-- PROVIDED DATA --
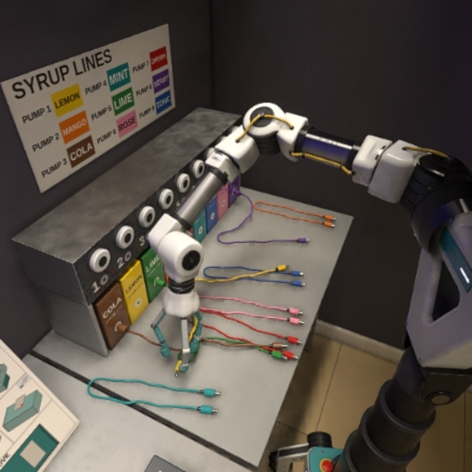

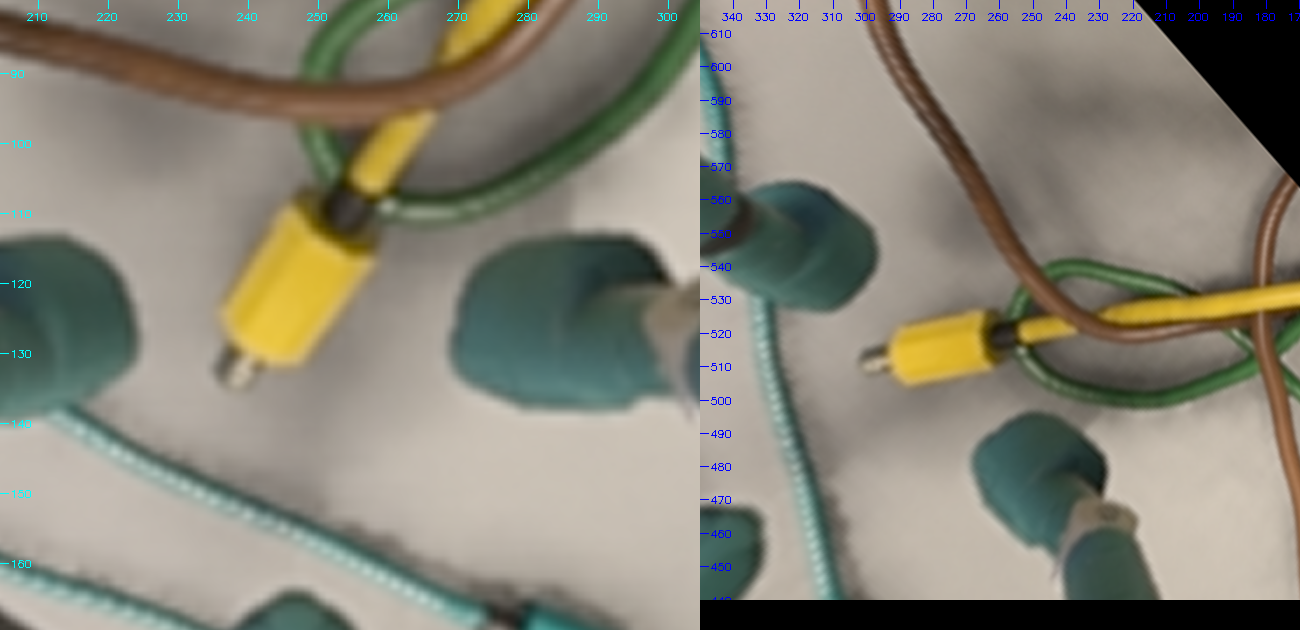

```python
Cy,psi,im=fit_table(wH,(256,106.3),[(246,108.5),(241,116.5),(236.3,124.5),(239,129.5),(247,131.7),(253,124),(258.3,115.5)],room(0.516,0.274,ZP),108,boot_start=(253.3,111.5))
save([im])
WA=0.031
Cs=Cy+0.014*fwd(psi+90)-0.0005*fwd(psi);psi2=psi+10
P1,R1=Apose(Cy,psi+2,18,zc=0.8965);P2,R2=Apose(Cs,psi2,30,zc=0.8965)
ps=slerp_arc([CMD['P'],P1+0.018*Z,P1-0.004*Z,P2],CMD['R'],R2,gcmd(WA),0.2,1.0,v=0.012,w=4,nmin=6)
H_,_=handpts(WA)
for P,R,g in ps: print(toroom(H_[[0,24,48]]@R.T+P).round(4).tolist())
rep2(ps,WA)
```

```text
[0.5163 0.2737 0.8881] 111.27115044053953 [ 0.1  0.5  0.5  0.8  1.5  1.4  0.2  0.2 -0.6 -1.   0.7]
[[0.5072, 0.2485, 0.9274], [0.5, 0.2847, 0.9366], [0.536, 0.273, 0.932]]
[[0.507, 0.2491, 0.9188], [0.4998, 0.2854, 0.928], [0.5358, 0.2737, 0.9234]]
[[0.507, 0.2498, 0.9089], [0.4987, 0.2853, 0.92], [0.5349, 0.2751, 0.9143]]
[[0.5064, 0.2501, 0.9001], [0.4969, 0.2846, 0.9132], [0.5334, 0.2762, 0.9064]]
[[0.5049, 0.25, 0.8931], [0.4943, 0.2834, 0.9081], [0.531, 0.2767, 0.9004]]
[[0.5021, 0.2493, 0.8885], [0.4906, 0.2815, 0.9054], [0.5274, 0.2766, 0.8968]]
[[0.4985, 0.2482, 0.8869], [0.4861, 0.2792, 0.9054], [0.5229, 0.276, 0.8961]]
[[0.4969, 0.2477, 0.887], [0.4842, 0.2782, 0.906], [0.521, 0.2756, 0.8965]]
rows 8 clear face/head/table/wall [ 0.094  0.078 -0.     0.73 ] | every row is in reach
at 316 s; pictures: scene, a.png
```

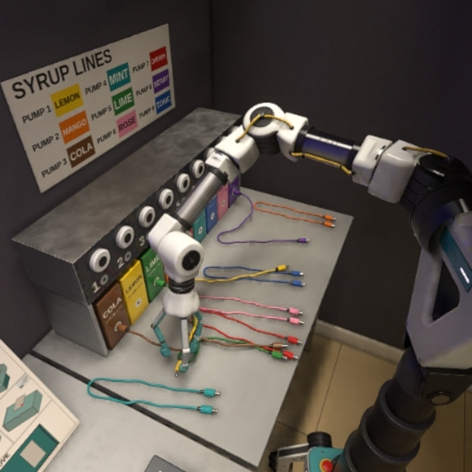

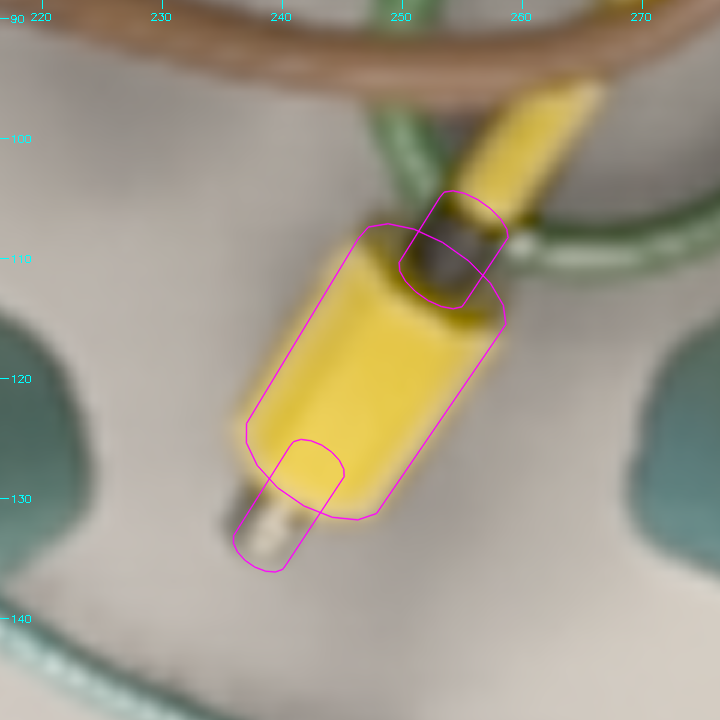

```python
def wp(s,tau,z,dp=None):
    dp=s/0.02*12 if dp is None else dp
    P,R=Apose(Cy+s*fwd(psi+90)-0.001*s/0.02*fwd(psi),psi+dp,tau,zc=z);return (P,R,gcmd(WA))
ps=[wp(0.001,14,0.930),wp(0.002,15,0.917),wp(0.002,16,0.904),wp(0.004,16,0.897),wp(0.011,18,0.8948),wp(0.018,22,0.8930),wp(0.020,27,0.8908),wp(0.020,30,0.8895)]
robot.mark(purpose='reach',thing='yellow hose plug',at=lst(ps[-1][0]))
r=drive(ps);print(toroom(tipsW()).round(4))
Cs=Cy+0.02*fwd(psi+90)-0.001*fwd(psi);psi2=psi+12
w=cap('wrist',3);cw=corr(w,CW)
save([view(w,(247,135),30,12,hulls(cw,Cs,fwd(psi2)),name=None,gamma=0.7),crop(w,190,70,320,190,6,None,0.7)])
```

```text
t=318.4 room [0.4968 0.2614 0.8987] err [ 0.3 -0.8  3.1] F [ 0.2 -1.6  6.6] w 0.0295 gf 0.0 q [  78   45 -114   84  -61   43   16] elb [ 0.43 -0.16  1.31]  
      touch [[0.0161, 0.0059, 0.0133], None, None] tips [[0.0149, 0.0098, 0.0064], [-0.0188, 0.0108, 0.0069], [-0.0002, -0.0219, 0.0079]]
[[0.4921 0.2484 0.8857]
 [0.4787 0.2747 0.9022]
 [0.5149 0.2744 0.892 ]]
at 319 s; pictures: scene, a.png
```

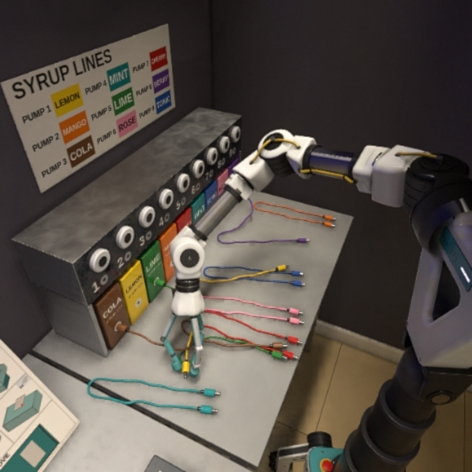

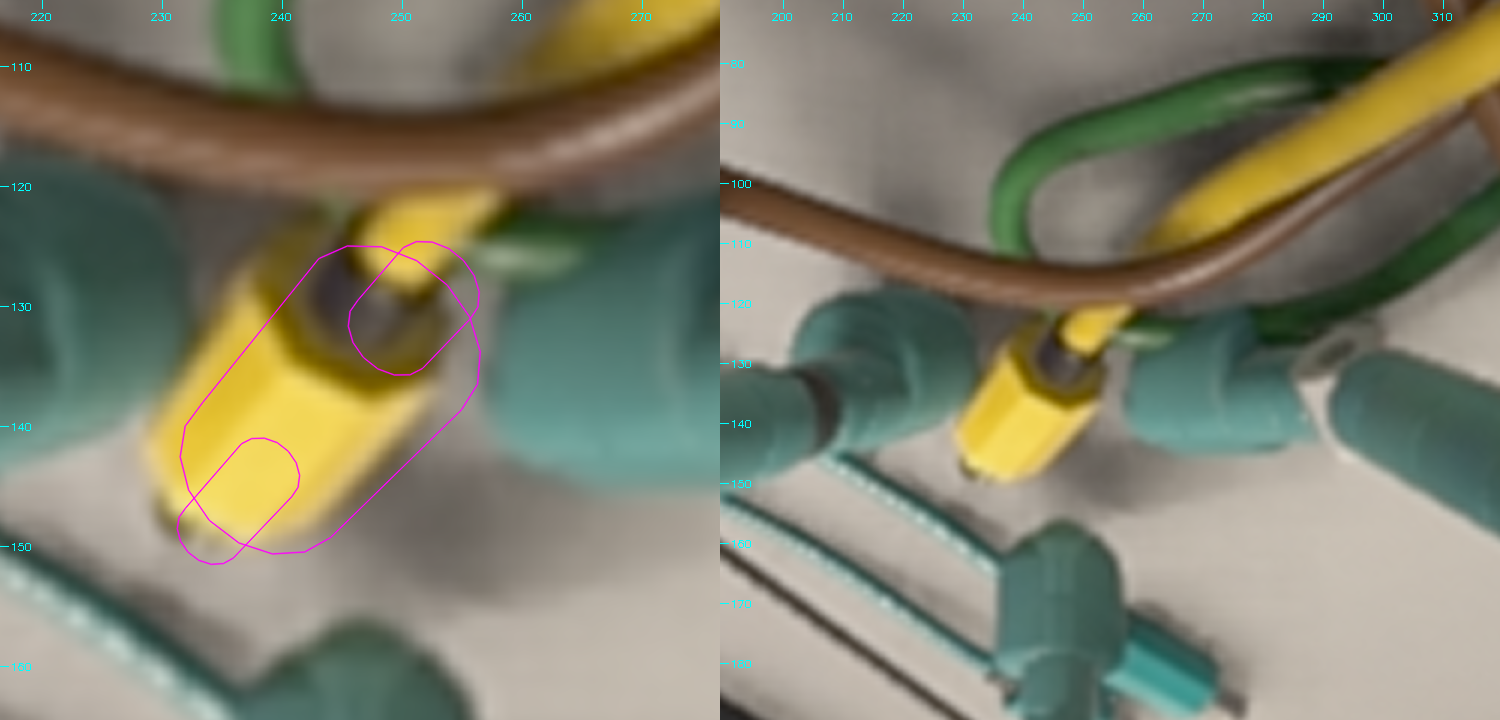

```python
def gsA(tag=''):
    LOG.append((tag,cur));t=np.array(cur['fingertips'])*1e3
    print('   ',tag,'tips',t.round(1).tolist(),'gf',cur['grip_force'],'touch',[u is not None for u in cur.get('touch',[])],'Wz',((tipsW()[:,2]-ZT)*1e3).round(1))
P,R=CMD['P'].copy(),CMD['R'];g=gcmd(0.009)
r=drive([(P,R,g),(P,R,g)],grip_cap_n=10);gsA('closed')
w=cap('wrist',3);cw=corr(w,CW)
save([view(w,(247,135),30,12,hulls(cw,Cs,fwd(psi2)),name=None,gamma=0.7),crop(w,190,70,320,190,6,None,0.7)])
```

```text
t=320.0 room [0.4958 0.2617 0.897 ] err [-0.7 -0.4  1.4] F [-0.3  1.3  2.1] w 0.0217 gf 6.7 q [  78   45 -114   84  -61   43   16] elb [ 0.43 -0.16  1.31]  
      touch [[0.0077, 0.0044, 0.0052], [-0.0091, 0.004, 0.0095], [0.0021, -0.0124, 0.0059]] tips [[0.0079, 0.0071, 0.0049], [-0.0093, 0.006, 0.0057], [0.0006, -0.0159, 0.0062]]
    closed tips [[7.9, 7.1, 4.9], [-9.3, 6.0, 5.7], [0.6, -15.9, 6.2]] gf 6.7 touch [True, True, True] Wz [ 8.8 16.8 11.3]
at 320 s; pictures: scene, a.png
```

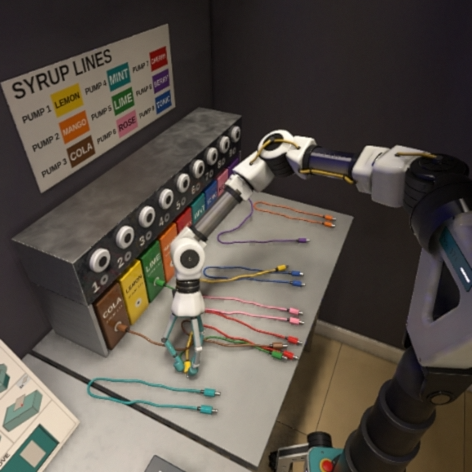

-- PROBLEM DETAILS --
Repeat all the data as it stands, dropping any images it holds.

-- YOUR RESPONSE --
```python
Cy,psi,im=fit_table(wH,(256,106.3),[(246,108.5),(241,116.5),(236.3,124.5),(239,129.5),(247,131.7),(253,124),(258.3,115.5)],room(0.516,0.274,ZP),108,boot_start=(253.3,111.5))
save([im])
WA=0.031
Cs=Cy+0.014*fwd(psi+90)-0.0005*fwd(psi);psi2=psi+10
P1,R1=Apose(Cy,psi+2,18,zc=0.8965);P2,R2=Apose(Cs,psi2,30,zc=0.8965)
ps=slerp_arc([CMD['P'],P1+0.018*Z,P1-0.004*Z,P2],CMD['R'],R2,gcmd(WA),0.2,1.0,v=0.012,w=4,nmin=6)
H_,_=handpts(WA)
for P,R,g in ps: print(toroom(H_[[0,24,48]]@R.T+P).round(4).tolist())
rep2(ps,WA)
```

```text
[0.5163 0.2737 0.8881] 111.27115044053953 [ 0.1  0.5  0.5  0.8  1.5  1.4  0.2  0.2 -0.6 -1.   0.7]
[[0.5072, 0.2485, 0.9274], [0.5, 0.2847, 0.9366], [0.536, 0.273, 0.932]]
[[0.507, 0.2491, 0.9188], [0.4998, 0.2854, 0.928], [0.5358, 0.2737, 0.9234]]
[[0.507, 0.2498, 0.9089], [0.4987, 0.2853, 0.92], [0.5349, 0.2751, 0.9143]]
[[0.5064, 0.2501, 0.9001], [0.4969, 0.2846, 0.9132], [0.5334, 0.2762, 0.9064]]
[[0.5049, 0.25, 0.8931], [0.4943, 0.2834, 0.9081], [0.531, 0.2767, 0.9004]]
[[0.5021, 0.2493, 0.8885], [0.4906, 0.2815, 0.9054], [0.5274, 0.2766, 0.8968]]
[[0.4985, 0.2482, 0.8869], [0.4861, 0.2792, 0.9054], [0.5229, 0.276, 0.8961]]
[[0.4969, 0.2477, 0.887], [0.4842, 0.2782, 0.906], [0.521, 0.2756, 0.8965]]
rows 8 clear face/head/table/wall [ 0.094  0.078 -0.     0.73 ] | every row is in reach
at 316 s; pictures: scene, a.png
```



```python
def wp(s,tau,z,dp=None):
    dp=s/0.02*12 if dp is None else dp
    P,R=Apose(Cy+s*fwd(psi+90)-0.001*s/0.02*fwd(psi),psi+dp,tau,zc=z);return (P,R,gcmd(WA))
ps=[wp(0.001,14,0.930),wp(0.002,15,0.917),wp(0.002,16,0.904),wp(0.004,16,0.897),wp(0.011,18,0.8948),wp(0.018,22,0.8930),wp(0.020,27,0.8908),wp(0.020,30,0.8895)]
robot.mark(purpose='reach',thing='yellow hose plug',at=lst(ps[-1][0]))
r=drive(ps);print(toroom(tipsW()).round(4))
Cs=Cy+0.02*fwd(psi+90)-0.001*fwd(psi);psi2=psi+12
w=cap('wrist',3);cw=corr(w,CW)
save([view(w,(247,135),30,12,hulls(cw,Cs,fwd(psi2)),name=None,gamma=0.7),crop(w,190,70,320,190,6,None,0.7)])
```

```text
t=318.4 room [0.4968 0.2614 0.8987] err [ 0.3 -0.8  3.1] F [ 0.2 -1.6  6.6] w 0.0295 gf 0.0 q [  78   45 -114   84  -61   43   16] elb [ 0.43 -0.16  1.31]  
      touch [[0.0161, 0.0059, 0.0133], None, None] tips [[0.0149, 0.0098, 0.0064], [-0.0188, 0.0108, 0.0069], [-0.0002, -0.0219, 0.0079]]
[[0.4921 0.2484 0.8857]
 [0.4787 0.2747 0.9022]
 [0.5149 0.2744 0.892 ]]
at 319 s; pictures: scene, a.png
```



```python
def gsA(tag=''):
    LOG.append((tag,cur));t=np.array(cur['fingertips'])*1e3
    print('   ',tag,'tips',t.round(1).tolist(),'gf',cur['grip_force'],'touch',[u is not None for u in cur.get('touch',[])],'Wz',((tipsW()[:,2]-ZT)*1e3).round(1))
P,R=CMD['P'].copy(),CMD['R'];g=gcmd(0.009)
r=drive([(P,R,g),(P,R,g)],grip_cap_n=10);gsA('closed')
w=cap('wrist',3);cw=corr(w,CW)
save([view(w,(247,135),30,12,hulls(cw,Cs,fwd(psi2)),name=None,gamma=0.7),crop(w,190,70,320,190,6,None,0.7)])
```

```text
t=320.0 room [0.4958 0.2617 0.897 ] err [-0.7 -0.4  1.4] F [-0.3  1.3  2.1] w 0.0217 gf 6.7 q [  78   45 -114   84  -61   43   16] elb [ 0.43 -0.16  1.31]  
      touch [[0.0077, 0.0044, 0.0052], [-0.0091, 0.004, 0.0095], [0.0021, -0.0124, 0.0059]] tips [[0.0079, 0.0071, 0.0049], [-0.0093, 0.006, 0.0057], [0.0006, -0.0159, 0.0062]]
    closed tips [[7.9, 7.1, 4.9], [-9.3, 6.0, 5.7], [0.6, -15.9, 6.2]] gf 6.7 touch [True, True, True] Wz [ 8.8 16.8 11.3]
at 320 s; pictures: scene, a.png
```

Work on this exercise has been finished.